The job market throughout the United States is on fire, soaring to nearly a million job openings in April, which set a record for the highest overall number recorded in a single month since the Bureau of Labor Statistics started tracking this data in 2000 at 9.3 million new positions.
The demand for workers is higher than ever as companies continue to brace themselves for a busy summer. Despite the uptick in new job openings, however, many workers don’t exactly seem ready to come back to the workforce. Although job openings have risen, American employers hired just 6.1 million people in April and May- a slight rise from March but left millions of jobs unfilled.
The report from the Bureau of Labor Statistics adds to evidence that the jobs reports in the past couple months has partially reflected current labor supply constraints. There are many critics of the high unemployment benefits and aid given due to the pandemic and that it has been keeping people at home and removing their incentive to find employment, but prospective employees have also been balancing health risks and childcare responsibilities in many cases, as many schools never fully reopened across the country and summer break has quickly descended upon us. Companies throughout the country are now raising their minimum salaries and creating new incentives to attract workers, however.

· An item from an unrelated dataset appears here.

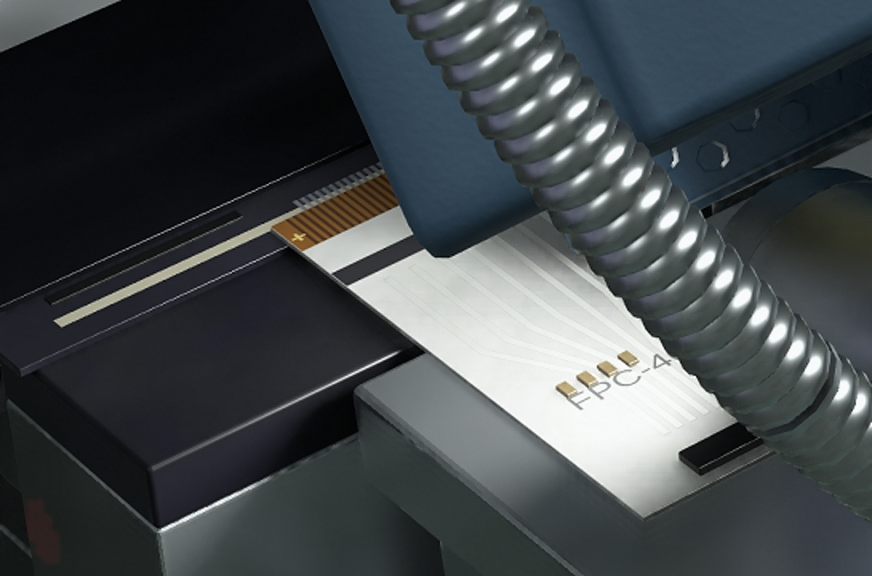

The rate at which workers quit their jobs, a sign of confidence in the job market, also rose to a record high in April, and the rate at which workers were laid off fell to a record low, the report from the BLS stated. Some employers who have found workers are now reporting serious problems in keeping them — quits rates have risen to 2.7% in the month or 4 million. This increase was mostly carried due to the significant increase in quits rates in the retail industry, as well as professional and business services. The layoffs rate simultaneously fell to a low of 1%, according to the report.
While demand for labor is rising significantly in the service sector, it is starting to slow down in other sectors. Employers in the food services industry added the most open positions at nearly 350,000 as restaurants return to full, normal services and mask mandates have slowly been lifted, whereas job openings in educational services, mining, logging, and construction have started to decline sharply.
Some of those sectors were among the first to bounce back and return to pre-pandemic levels of operations and job openings last year. The jobs report data also indicated that openings for retail jobs nearly held steady last month after strong gains earlier in the year. These trends suggest that the broad resurgence in demand for labor is reaching a limit in some of the initial sectors where demand returned once the pandemic slowed down.
The labor market is on the right track, but there are still millions of workers yet to be included in the economic recovery. The nation’s unemployment rate was 5.8 percent in the month of May. That compares to 3.5 percent unemployment in February 2020 — right before the coronavirus pandemic struck — when some 5.7 million workers were without jobs.